Videos for Change is a flexible learning opportunity designed to help educators plan and run an engaging, project-based experience, in person or online. The program understands the critical role schools play in supporting young people to be active citizens and leaders.

Can one-minute videos really change the world? Year 10 student at St Clare’s Catholic High School in Taree, Yolanta Guthridge and Makayla Harris, believe so. They created some striking productions for the Videos for Change competition that also feature their classmates Cooper Twemlow, Ryan Stewart, Medinah Wells and Cassidy Donovan.

https://australia.videosforchange.org/voting/4e67772e-a7e6-4f48-b37b-4c77dfb2459c

Yolanta’s motivation was youth mental health.

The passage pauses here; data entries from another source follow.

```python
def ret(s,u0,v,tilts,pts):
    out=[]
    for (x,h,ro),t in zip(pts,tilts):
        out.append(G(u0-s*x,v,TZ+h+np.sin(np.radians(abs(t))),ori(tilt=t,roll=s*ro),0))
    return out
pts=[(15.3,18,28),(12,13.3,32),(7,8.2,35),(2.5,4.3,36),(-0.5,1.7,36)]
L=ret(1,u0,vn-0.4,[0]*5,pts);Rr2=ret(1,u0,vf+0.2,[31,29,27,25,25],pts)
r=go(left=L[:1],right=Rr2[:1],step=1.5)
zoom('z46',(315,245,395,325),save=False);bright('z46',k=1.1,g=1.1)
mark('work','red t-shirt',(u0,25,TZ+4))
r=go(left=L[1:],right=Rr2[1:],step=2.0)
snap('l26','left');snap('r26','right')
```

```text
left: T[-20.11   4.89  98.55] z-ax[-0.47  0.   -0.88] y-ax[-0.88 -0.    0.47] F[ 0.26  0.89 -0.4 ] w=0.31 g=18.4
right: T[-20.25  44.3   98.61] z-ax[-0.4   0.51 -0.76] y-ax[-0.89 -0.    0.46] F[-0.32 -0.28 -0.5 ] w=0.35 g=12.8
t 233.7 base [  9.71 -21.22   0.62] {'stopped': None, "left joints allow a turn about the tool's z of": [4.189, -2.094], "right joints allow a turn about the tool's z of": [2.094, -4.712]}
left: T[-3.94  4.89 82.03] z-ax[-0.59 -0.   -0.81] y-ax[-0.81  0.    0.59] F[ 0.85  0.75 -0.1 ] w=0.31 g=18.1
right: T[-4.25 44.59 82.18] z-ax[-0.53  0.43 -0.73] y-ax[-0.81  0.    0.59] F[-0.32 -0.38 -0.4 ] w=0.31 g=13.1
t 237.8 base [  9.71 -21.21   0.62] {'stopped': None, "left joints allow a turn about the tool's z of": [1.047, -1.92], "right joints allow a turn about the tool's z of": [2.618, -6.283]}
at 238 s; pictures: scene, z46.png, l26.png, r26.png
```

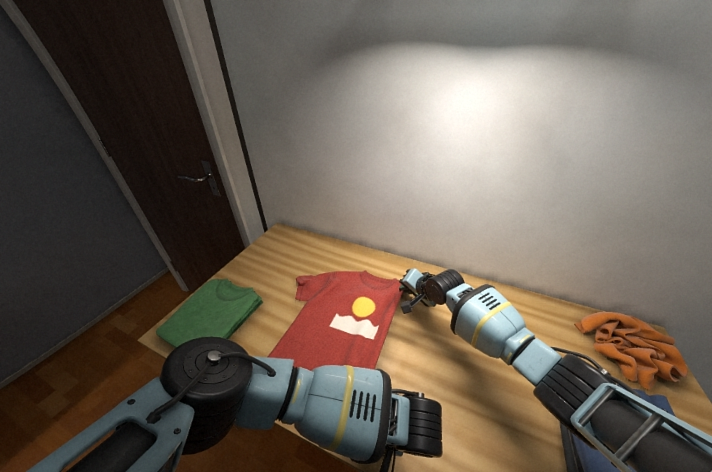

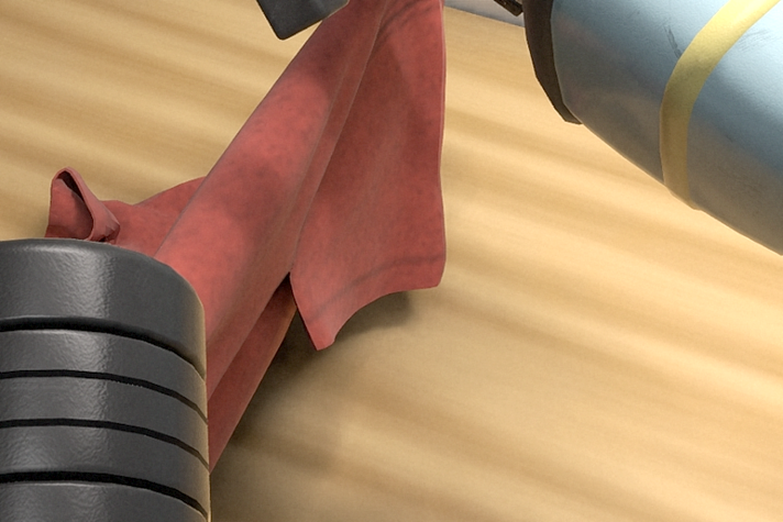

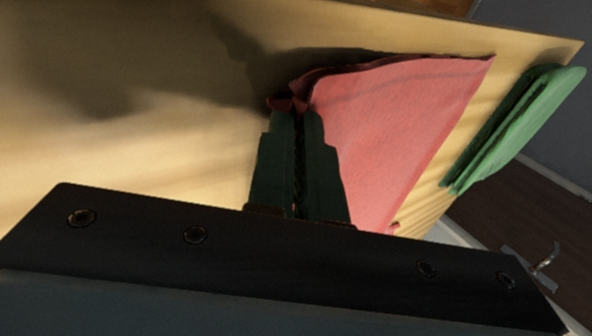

“Even in this day and age, when mental illnesses are so often a topic of conversation, for most people, there is still a lack of awareness,” Yolanta says. “You only have to look as far as our school grounds, where people jokingly ask, ‘are you OK?’, without pausing to consider that the answer may actually be no, and if so, what they can do about that.

“Many people think they will know what to do when they are in that situation, unaware that there is a possibility that they already are, and by failing to take the first step and start a conversation, they are proving that they don’t know what to do.”

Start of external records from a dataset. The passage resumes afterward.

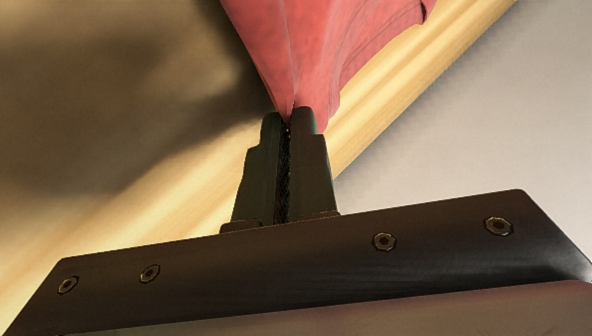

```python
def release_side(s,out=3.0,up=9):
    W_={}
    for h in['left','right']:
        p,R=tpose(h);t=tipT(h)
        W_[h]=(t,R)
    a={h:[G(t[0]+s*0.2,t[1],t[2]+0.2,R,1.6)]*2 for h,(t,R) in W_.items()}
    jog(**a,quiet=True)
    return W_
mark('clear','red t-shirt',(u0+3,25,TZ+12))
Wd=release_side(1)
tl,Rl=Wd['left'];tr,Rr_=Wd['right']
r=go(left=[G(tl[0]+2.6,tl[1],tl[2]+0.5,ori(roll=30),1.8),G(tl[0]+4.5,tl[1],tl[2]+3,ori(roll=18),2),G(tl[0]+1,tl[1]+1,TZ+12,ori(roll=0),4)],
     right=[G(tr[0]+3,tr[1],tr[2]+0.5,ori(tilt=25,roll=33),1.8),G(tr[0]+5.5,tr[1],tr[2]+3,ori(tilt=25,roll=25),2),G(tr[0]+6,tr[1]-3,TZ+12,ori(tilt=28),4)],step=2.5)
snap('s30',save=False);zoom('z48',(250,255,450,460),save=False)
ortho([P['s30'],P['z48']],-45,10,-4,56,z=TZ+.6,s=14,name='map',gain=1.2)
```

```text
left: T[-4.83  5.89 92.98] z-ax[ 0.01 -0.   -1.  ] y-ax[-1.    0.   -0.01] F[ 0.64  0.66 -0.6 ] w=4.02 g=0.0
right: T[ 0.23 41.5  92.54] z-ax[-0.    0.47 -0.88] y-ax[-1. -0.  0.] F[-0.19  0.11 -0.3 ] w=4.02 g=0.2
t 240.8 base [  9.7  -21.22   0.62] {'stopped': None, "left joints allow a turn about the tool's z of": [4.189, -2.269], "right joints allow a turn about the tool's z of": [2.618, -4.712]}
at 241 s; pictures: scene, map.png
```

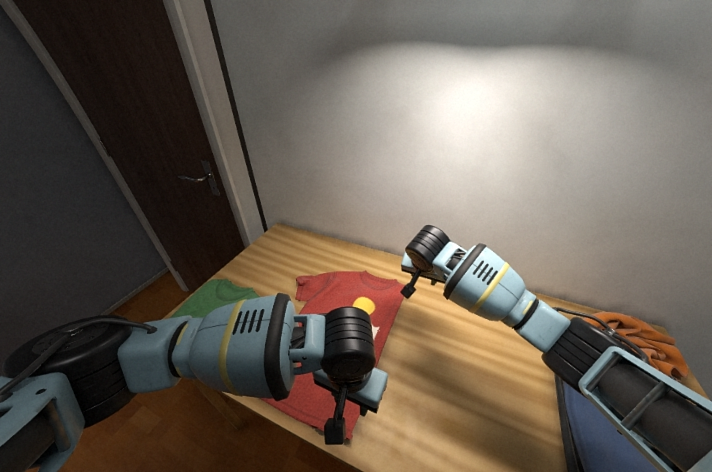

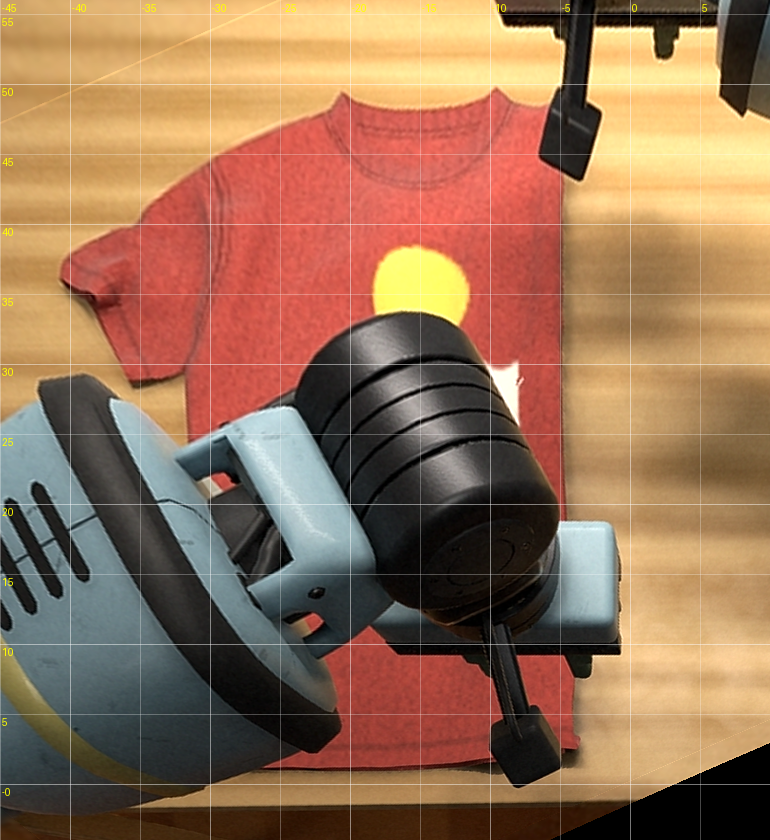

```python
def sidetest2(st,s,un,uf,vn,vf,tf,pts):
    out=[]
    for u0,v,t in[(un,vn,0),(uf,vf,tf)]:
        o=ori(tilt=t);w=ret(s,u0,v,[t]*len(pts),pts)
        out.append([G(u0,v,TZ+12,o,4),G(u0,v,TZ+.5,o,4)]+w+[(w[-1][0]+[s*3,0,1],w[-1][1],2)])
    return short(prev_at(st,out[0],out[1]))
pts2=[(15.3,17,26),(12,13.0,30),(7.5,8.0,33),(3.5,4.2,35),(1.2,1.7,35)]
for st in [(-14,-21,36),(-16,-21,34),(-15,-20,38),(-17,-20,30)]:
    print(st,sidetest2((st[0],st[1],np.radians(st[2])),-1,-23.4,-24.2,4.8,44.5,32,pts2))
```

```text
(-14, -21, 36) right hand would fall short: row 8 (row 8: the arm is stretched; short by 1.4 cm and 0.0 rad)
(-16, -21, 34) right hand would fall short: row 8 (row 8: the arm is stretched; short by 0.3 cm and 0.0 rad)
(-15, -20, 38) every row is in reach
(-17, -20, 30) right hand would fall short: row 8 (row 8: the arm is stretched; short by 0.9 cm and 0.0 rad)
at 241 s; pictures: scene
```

Neither Yolanta nor Makayla study videography at St Clare’s but they set out making the videos with the aim of challenging people to realise that perhaps they are not as informed as they think.

“Every day, we hear stories of young people who have gone above and beyond, inspiring others and changing the world,” Yolanta says. “Everyone is constantly saying to us ‘it’s your generation that are going to create tomorrow’s world’.

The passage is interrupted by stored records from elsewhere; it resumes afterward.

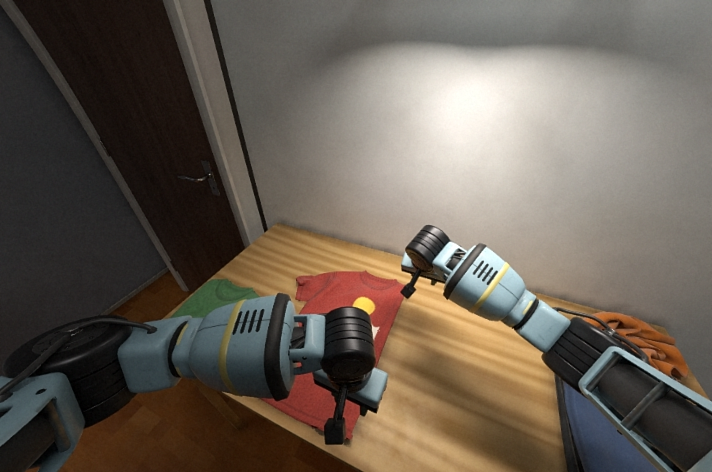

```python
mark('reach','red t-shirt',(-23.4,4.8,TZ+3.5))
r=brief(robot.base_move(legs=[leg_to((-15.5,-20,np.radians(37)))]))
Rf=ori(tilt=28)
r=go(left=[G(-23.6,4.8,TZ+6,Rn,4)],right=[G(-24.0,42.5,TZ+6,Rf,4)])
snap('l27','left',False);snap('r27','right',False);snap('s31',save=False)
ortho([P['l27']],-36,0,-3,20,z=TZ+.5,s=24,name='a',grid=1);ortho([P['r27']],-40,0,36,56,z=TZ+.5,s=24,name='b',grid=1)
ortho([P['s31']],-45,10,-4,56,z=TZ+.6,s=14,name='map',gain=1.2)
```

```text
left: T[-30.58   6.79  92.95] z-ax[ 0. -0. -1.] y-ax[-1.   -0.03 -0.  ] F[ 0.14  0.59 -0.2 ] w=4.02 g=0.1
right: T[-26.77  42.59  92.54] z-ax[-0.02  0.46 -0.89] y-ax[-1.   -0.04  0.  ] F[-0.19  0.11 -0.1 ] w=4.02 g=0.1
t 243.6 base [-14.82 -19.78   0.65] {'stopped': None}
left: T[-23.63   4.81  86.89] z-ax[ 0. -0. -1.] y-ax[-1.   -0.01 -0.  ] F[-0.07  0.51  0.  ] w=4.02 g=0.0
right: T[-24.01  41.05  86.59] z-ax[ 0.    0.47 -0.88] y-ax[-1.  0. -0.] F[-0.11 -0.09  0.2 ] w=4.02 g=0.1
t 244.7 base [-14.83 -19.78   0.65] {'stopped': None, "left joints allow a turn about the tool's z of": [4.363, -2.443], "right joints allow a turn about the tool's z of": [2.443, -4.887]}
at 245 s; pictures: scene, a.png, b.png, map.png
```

“As a young person, it can feel different to make a change. When so few people listen to us, it makes us feel powerless. An opportunity like Videos for Change allows us to raise our voices and make a real difference to the world of which we are one day going to be the caretakers.”

St Clare’s teacher Todd Curtis is encouraging people to vote once they watch the video.

“You can vote as many times as you like,” Mr Curtis says. “This was the only entry from St Clare’s. It is not something they were required to do for school, it’s just something they wanted to do to make a difference.

“They are a really great group of students, but Makayla and Yolanta were the driving force towards the creation of the video.”

Videos for Change is a platform for young people to develop confidence, practise social advocacy and build valuable 21st-century skills. They do this through the sharing of one-minute videos. Nominations closed on 21 September and voting closes on 2 November.